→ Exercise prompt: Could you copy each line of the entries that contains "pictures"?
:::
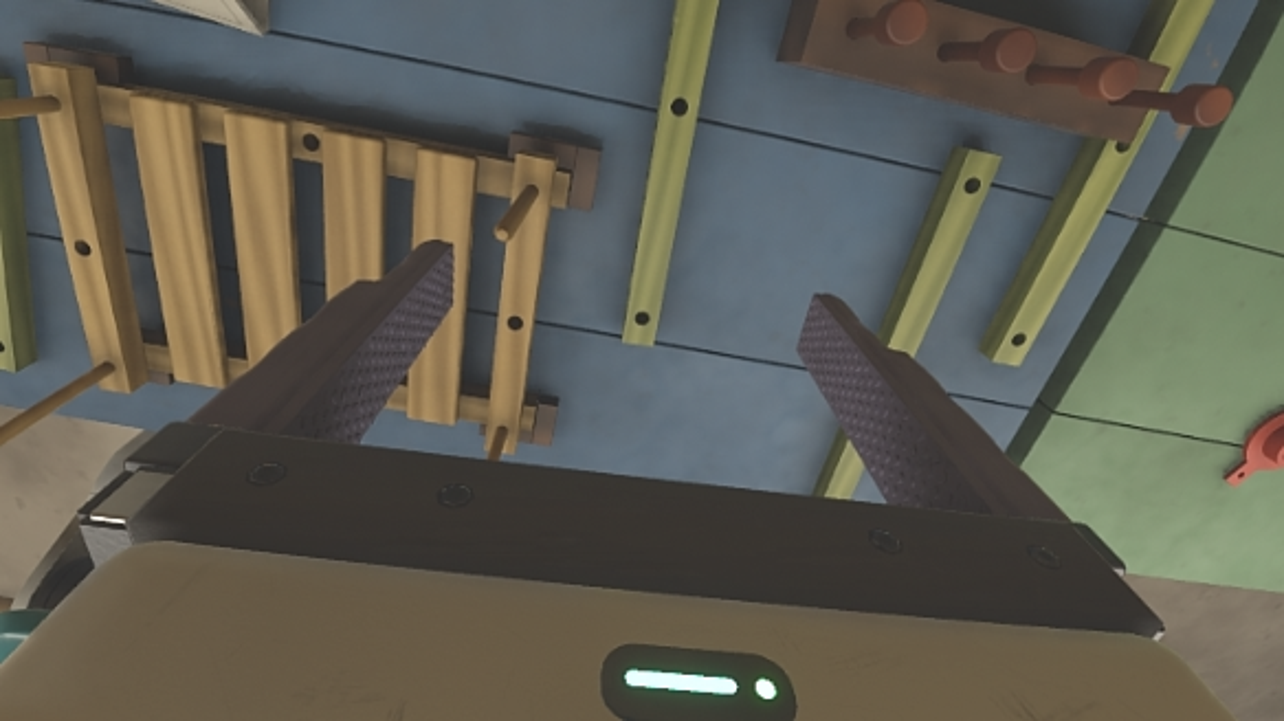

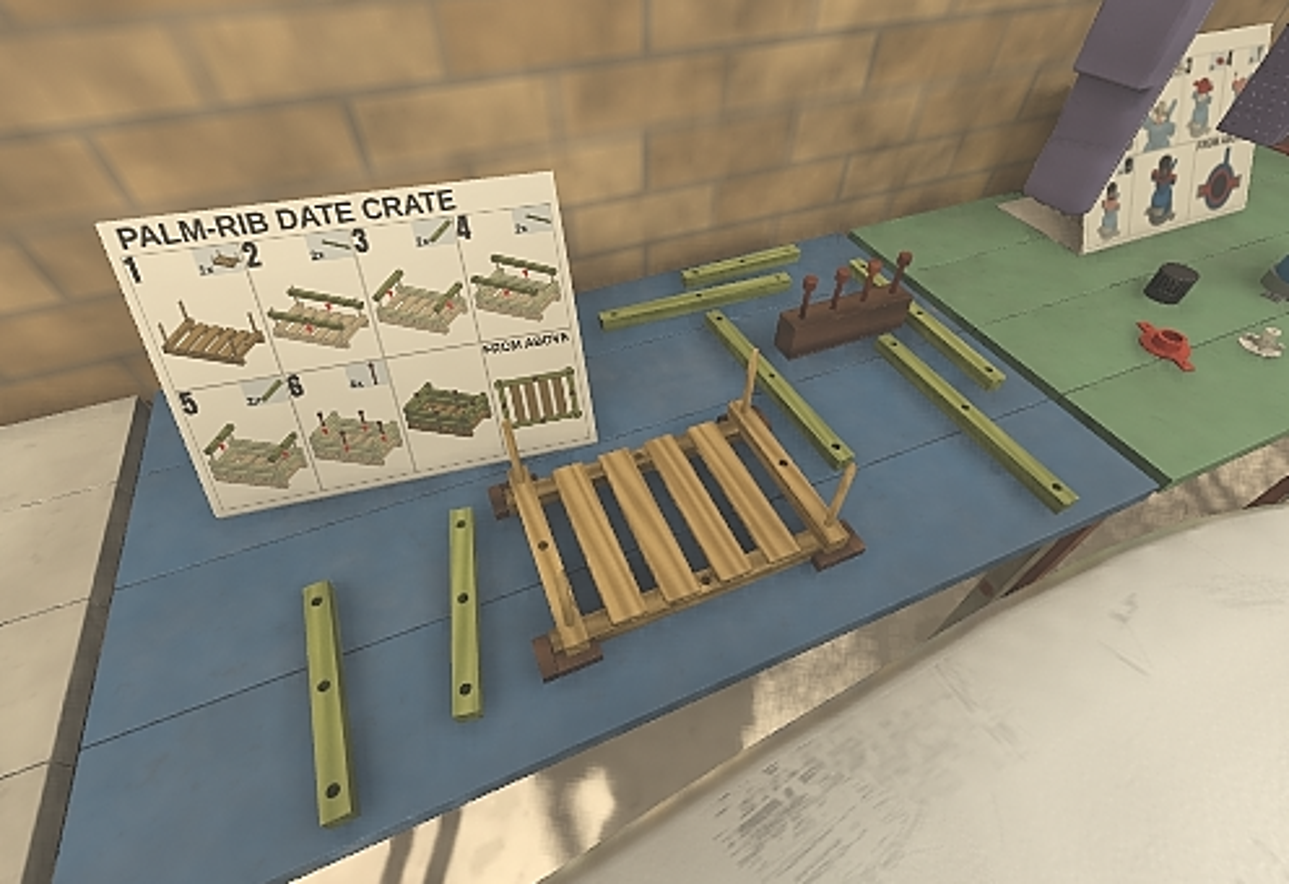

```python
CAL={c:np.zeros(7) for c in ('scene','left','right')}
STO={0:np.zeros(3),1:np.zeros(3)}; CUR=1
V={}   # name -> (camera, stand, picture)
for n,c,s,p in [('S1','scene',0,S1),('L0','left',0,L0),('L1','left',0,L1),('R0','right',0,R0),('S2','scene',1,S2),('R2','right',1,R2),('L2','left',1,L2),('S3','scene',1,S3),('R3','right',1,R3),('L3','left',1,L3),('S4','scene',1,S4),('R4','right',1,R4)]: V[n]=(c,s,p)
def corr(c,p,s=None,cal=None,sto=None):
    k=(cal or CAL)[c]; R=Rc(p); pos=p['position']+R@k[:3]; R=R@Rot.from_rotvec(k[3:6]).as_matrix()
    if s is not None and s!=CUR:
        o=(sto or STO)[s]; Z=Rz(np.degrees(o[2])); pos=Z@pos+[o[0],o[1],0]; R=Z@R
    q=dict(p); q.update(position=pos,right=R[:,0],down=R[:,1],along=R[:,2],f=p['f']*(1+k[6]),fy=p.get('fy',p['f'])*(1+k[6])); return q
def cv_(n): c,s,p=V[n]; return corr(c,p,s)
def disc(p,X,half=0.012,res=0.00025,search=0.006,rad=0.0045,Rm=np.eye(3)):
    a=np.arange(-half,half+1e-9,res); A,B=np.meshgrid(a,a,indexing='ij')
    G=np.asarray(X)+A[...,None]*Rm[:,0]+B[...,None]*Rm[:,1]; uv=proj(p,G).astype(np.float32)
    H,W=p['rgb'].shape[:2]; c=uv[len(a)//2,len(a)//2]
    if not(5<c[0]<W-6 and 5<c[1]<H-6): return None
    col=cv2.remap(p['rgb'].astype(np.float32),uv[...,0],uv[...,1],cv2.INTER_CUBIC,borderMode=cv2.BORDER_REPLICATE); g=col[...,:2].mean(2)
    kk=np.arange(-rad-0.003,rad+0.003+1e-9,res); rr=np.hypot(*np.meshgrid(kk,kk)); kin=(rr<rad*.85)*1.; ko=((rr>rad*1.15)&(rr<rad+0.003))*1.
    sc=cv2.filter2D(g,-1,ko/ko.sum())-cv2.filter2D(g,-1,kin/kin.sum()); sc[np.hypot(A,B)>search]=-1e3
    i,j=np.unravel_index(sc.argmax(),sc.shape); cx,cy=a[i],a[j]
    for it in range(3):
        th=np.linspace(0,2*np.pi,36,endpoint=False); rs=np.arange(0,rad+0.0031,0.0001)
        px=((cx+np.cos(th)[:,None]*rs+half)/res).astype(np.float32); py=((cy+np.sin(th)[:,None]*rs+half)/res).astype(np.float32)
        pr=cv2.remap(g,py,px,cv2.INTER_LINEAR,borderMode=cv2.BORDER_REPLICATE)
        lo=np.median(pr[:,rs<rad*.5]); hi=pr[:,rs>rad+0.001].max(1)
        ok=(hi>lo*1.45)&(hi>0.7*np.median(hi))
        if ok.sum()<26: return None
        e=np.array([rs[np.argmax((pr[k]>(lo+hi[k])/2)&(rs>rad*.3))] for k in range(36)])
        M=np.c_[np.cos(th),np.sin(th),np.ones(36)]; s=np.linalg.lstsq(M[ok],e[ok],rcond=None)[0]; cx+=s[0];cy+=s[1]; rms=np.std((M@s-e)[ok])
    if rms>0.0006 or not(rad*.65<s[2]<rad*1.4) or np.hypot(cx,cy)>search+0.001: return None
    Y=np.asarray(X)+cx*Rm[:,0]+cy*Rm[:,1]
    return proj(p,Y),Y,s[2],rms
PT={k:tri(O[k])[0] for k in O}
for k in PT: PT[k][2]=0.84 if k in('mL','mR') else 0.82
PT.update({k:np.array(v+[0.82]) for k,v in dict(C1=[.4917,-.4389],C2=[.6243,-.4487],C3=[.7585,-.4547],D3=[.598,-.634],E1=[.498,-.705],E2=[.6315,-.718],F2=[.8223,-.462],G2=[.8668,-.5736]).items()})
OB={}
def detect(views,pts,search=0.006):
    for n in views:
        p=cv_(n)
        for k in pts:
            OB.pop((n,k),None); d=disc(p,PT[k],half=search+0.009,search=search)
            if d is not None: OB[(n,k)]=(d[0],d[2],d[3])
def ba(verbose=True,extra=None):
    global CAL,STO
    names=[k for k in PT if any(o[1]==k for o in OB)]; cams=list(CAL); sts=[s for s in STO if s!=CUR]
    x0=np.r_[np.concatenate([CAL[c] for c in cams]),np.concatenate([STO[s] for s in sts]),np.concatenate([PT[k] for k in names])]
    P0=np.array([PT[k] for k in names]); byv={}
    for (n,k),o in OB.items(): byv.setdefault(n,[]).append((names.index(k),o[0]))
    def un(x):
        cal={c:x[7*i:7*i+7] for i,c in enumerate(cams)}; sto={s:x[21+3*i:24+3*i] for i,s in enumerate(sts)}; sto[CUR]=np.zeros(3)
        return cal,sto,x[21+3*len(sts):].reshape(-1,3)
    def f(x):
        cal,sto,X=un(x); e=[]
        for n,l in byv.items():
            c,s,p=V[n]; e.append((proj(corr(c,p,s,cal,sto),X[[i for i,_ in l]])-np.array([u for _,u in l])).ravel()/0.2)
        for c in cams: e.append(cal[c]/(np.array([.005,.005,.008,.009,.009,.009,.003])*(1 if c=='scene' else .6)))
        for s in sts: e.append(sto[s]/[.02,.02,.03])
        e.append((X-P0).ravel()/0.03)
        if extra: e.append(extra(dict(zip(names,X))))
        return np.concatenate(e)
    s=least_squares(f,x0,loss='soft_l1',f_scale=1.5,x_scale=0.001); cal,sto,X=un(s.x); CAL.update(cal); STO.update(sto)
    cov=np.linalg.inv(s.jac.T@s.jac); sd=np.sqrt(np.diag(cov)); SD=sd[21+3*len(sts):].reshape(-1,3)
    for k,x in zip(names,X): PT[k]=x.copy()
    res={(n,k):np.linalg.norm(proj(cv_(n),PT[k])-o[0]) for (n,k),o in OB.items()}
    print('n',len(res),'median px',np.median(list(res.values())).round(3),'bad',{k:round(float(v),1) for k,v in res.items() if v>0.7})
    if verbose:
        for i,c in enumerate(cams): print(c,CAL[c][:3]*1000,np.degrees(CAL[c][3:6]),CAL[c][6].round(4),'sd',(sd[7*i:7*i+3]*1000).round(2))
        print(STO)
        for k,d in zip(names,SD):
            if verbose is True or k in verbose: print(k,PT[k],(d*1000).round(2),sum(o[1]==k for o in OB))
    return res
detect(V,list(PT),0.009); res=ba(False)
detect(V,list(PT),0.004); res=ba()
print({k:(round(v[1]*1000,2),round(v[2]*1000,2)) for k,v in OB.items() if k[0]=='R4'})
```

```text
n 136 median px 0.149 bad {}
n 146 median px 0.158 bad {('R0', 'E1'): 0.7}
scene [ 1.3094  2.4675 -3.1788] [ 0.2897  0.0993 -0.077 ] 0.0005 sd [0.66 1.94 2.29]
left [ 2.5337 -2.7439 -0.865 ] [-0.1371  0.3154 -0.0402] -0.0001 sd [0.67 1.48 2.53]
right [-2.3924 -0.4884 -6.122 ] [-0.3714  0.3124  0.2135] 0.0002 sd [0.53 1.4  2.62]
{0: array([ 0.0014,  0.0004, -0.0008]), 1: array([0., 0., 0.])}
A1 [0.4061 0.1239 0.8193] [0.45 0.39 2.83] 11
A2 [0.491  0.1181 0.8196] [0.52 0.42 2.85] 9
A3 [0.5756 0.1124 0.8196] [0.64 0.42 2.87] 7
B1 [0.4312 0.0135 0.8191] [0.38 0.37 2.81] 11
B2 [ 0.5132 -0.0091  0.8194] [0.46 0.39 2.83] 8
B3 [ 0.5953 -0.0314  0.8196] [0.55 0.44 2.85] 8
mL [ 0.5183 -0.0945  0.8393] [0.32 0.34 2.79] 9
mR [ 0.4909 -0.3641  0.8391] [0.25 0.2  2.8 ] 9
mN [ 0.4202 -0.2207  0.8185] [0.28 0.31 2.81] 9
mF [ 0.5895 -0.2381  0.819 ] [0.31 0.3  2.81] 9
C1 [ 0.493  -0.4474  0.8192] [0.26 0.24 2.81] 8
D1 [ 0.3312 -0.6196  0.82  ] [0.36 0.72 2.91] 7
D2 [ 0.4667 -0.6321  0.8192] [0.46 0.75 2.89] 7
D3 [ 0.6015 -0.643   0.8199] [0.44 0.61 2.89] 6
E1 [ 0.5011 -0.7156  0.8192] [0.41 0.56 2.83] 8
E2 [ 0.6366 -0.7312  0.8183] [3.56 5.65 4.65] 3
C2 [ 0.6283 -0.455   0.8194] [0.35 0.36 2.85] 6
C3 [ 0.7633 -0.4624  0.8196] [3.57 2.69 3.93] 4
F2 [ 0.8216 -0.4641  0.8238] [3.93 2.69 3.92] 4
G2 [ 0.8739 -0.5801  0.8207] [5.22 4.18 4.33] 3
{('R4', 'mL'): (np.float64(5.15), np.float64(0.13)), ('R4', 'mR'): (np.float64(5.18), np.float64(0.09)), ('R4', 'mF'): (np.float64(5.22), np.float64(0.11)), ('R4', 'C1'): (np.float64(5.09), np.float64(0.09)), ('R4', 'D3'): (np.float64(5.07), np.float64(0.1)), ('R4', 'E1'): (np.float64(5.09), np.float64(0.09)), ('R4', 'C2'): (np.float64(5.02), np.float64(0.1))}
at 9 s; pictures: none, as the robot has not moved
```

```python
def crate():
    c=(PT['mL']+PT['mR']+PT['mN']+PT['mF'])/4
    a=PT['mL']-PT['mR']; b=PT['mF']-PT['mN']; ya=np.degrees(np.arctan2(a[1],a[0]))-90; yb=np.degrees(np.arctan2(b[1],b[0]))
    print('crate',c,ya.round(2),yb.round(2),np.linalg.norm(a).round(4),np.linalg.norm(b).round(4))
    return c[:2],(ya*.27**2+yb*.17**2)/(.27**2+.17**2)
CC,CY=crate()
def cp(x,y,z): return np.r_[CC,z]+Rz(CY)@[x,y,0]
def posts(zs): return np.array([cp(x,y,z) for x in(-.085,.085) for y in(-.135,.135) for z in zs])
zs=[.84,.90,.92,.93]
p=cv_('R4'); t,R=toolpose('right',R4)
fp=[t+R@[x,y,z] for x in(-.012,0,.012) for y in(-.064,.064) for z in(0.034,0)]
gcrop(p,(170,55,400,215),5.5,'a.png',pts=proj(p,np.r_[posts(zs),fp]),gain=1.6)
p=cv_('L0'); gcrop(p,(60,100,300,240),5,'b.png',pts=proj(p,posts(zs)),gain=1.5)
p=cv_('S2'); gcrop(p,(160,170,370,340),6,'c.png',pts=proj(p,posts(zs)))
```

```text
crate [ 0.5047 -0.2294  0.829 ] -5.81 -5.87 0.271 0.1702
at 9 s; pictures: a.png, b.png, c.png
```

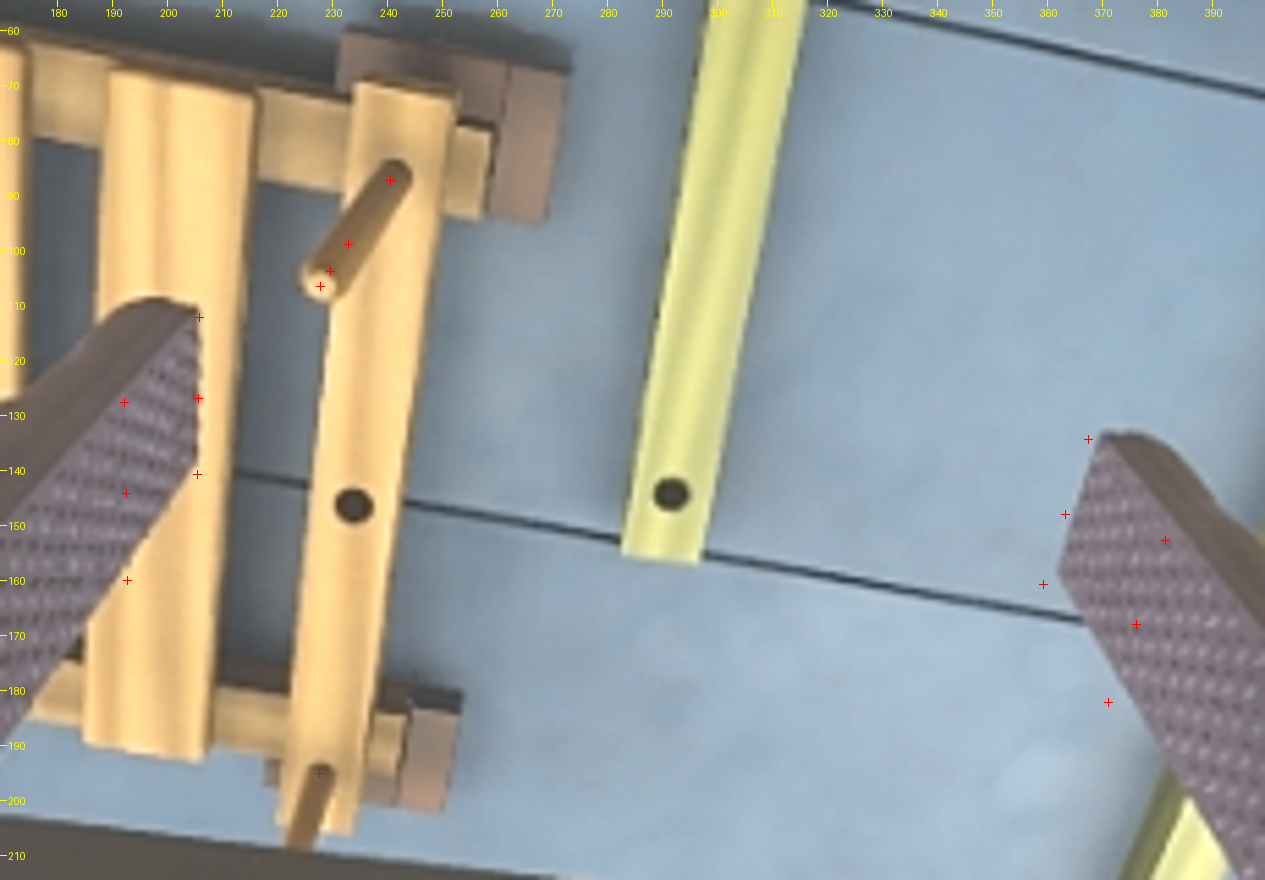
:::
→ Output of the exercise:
at 9 s; pictures: none, as the robot has not moved
at 9 s; pictures: a.png, b.png, c.png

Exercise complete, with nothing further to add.